これだけの電流でも、バッテリー容量が大きいので結構時間がかかりそう。。
それにしても、LiFePO4は電気の吸い込みがいい!
鉛バッテリーでは40Aの充電電流は考えられませんね。
こちらは1番セルが上限電圧3.55Vに到達したときの様子。
判定を15秒にしているので、すぐには遮断されません。
時間が経つと、アラームが出てBMSが充電を遮断しました。
4番セルだけ電圧が低いですね。電圧差は0.082Vと少しバラつきが大きいです。
この時点だとバッテリー残量は92%(286Ah)ですが・・
少し時間が経つと100%に表示が変わりました。
こちらが100%表示になったとき。
その後しばらく放置して、電圧が落ち着くのを待つと・・
13.40Vで安定しました。このときセルの電圧差は0.004Vで揃っています。
この状態を満充電として放電していきます!
放電スタート!
手頃な消費電力の家電がなかったので、ドライヤーを使いました。
インバーターの配線が細いのでMAXではなく、中(3段階の2)で稼働します。
消費電力はインバーターの変換ロスも含めて600W程度。これだと6時間近くかかる見込み。。
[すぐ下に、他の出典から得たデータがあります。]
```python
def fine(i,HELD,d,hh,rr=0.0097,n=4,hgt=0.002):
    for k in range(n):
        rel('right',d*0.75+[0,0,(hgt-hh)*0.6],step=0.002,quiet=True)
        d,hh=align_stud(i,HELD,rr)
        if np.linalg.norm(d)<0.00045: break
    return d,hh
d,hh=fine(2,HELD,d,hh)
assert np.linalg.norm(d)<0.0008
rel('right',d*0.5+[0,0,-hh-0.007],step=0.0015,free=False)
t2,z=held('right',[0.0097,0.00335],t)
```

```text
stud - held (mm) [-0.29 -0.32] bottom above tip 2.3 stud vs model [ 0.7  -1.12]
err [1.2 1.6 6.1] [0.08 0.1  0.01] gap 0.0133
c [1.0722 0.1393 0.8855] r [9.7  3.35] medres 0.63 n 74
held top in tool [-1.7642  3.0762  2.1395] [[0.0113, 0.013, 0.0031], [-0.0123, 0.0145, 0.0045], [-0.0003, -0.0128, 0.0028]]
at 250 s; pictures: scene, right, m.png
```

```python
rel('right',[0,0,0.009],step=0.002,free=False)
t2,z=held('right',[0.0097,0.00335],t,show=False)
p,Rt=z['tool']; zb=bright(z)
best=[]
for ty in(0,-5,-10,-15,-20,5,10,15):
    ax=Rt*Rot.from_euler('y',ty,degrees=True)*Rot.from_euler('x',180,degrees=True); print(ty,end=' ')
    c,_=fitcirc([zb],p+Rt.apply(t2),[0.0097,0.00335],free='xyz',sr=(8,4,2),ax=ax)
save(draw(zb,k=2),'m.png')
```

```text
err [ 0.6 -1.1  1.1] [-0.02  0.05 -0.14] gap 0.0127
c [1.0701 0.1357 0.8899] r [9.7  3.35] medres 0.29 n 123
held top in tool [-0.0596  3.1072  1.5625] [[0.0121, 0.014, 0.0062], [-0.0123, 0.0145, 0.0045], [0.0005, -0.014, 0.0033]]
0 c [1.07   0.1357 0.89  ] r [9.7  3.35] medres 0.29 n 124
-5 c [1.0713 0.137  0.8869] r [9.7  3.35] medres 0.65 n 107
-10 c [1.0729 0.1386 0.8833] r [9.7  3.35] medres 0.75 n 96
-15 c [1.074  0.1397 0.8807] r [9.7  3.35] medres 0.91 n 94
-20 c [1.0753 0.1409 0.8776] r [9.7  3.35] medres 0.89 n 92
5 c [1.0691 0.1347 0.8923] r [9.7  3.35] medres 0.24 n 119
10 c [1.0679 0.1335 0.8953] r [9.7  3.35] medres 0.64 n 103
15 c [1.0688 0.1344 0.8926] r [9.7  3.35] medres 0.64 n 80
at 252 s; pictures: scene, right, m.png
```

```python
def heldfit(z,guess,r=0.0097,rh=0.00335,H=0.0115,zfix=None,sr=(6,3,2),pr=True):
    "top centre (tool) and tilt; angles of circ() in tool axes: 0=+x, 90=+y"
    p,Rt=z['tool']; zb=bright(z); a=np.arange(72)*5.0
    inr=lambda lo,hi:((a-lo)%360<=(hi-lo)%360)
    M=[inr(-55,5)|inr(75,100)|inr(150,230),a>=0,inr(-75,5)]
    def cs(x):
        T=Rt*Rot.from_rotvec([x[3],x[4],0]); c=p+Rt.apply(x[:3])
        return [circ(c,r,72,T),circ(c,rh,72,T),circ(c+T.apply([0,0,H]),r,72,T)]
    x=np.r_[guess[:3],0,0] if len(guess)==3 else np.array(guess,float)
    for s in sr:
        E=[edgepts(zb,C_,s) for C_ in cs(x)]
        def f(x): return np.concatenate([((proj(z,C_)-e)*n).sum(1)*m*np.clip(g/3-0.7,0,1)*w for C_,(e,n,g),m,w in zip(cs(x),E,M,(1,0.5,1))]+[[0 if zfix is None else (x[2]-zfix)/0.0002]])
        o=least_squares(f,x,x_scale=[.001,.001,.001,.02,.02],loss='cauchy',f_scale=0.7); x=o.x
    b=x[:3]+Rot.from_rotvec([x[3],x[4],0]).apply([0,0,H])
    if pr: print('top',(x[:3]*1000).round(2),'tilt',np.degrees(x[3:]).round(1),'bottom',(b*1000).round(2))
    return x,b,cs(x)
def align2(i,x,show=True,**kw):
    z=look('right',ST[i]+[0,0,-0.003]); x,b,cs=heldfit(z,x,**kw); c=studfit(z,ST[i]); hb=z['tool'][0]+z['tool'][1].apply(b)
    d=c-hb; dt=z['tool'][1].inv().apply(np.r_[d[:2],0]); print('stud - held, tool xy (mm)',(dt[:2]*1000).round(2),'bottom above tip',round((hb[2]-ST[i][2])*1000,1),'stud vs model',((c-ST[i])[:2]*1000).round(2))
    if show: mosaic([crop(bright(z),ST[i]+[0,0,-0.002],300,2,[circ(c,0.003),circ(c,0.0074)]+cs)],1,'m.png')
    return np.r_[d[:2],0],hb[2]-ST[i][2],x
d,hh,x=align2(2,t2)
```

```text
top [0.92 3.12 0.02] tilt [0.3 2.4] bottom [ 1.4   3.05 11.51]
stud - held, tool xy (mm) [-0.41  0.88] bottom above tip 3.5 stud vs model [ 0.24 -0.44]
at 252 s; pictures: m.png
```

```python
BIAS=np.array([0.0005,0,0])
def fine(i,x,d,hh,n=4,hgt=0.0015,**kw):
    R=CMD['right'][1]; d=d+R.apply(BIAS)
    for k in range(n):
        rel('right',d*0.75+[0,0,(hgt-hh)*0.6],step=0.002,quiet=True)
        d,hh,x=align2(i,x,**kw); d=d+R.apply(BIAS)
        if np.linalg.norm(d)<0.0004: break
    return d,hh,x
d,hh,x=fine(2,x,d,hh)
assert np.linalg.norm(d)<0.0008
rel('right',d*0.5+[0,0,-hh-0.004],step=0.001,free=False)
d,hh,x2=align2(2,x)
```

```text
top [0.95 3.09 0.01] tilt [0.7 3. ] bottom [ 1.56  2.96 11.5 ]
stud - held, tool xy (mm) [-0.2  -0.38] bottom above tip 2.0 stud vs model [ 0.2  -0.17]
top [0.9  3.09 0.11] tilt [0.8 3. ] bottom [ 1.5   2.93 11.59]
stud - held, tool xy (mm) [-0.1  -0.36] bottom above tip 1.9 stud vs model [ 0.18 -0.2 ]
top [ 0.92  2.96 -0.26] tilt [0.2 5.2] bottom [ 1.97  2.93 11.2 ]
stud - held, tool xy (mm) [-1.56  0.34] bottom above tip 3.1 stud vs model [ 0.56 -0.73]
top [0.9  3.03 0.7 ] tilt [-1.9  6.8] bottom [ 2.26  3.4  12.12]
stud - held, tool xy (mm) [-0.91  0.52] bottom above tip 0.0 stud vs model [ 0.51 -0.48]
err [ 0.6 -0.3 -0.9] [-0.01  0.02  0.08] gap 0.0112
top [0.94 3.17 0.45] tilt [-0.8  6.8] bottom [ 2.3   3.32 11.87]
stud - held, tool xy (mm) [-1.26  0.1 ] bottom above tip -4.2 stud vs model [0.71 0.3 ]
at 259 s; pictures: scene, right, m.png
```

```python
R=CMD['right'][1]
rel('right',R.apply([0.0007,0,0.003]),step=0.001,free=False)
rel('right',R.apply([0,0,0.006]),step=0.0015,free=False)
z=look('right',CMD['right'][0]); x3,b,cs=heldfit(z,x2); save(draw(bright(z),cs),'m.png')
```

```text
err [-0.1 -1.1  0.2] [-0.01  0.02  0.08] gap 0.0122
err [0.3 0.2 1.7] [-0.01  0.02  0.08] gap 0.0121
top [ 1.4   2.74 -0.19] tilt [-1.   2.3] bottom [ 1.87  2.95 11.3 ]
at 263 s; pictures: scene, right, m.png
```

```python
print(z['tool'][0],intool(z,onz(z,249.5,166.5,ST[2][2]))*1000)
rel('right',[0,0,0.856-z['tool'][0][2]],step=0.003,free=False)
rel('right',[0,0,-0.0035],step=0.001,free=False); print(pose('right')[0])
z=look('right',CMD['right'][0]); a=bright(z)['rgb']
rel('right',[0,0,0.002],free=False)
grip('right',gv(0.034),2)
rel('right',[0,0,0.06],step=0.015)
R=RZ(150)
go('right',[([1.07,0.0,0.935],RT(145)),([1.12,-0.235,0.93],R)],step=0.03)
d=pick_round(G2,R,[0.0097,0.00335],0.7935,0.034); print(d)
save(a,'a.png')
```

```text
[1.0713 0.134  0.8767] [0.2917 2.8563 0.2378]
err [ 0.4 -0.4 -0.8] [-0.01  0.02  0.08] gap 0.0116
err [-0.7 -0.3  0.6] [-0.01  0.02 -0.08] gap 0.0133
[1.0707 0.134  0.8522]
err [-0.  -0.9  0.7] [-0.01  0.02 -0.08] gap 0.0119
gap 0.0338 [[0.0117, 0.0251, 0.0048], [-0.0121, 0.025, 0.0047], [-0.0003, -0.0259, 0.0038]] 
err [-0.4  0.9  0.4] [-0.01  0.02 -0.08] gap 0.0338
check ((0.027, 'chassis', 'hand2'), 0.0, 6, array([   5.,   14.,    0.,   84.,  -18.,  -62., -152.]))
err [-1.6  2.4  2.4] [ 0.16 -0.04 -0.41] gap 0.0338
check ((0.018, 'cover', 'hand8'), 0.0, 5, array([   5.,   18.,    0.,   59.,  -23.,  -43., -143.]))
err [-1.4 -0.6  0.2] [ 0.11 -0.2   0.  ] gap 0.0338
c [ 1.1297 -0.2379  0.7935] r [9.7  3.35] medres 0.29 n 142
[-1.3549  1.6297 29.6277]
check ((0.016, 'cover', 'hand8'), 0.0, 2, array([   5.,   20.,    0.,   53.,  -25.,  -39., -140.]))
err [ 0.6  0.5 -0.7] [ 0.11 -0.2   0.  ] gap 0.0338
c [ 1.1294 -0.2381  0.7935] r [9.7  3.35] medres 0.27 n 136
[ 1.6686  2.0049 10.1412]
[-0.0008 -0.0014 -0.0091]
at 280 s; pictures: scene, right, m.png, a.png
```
MAXで稼働(約1200W)できれば3時間で終わりますが、配線が燃えても困るので放置して気長に待ちます。
鉛バッテリーから考えたら600Wを放電し続けるのもスゴイことなんですが。
放電が終わったタイミングを逃さないよう、iphoneの画面を常に撮影しておきました。
ずっとスマホを見張っとくのはできないので。笑
で、いきなり終わりの写真なんですが、そのときの様子がこちら。
1番セルが下限に達して遮断されました。セルのバラツキも0.346Vとかなり大きい。
普段使いでは放電し過ぎないようにするのが良さそうです。
あと、仮組みでなのでバスバーをギチギチに締めていないのも原因かも。
肝心のバッテリー容量ですが、放電後の残量30.60Ahなので、
310.00-30.60=279.4Ah。310Ahの容量に対して90.13%使えた結果となりました。
310Ahには届きませんでしたが、約50Aを連続放電したことを考えると満足です。
ただ、今回のテストは充電時のセル上限電圧を3.55Vにしていたので、カタログ値の3.65Vにすればもっと伸びると思います。感覚的にはあと10Ahくらいは出せそう。
逆に、放電時のセル下限電圧はこれ以上下げても、そこまで容量は稼げなさそう。放電末期のバラツキもひどいので、これ以上はやらない方がバッテリーのためです。(今回は放電し過ぎました)
結果としては、300Ah近くはあるかな〜、って感じです。
放電末期の電圧バラツキは大きいので、日常的にはもっと早く放電を停止した方がいいですね。
バッテリーをいたわるなら、実容量の7~8割くらい?が電圧の挙動的には安定してそう。
まとめ
中国から買ったバッテリーで少し心配でしたが、電気容量はカタログ値の9割はしっかり使えました。もっと攻めた設定にすれば、カタログに近い数字が得られそうですが、そこまでしてバッテリーを痛めるのもイヤなのでこの程度に。
今回はドライヤーを600Wで約6時間も連続駆動できました。
リチウム化する最大の目的である「夏場のエアコン」もかなり長時間稼働できそうです!
次回はキャンピングカーへの設置していきます。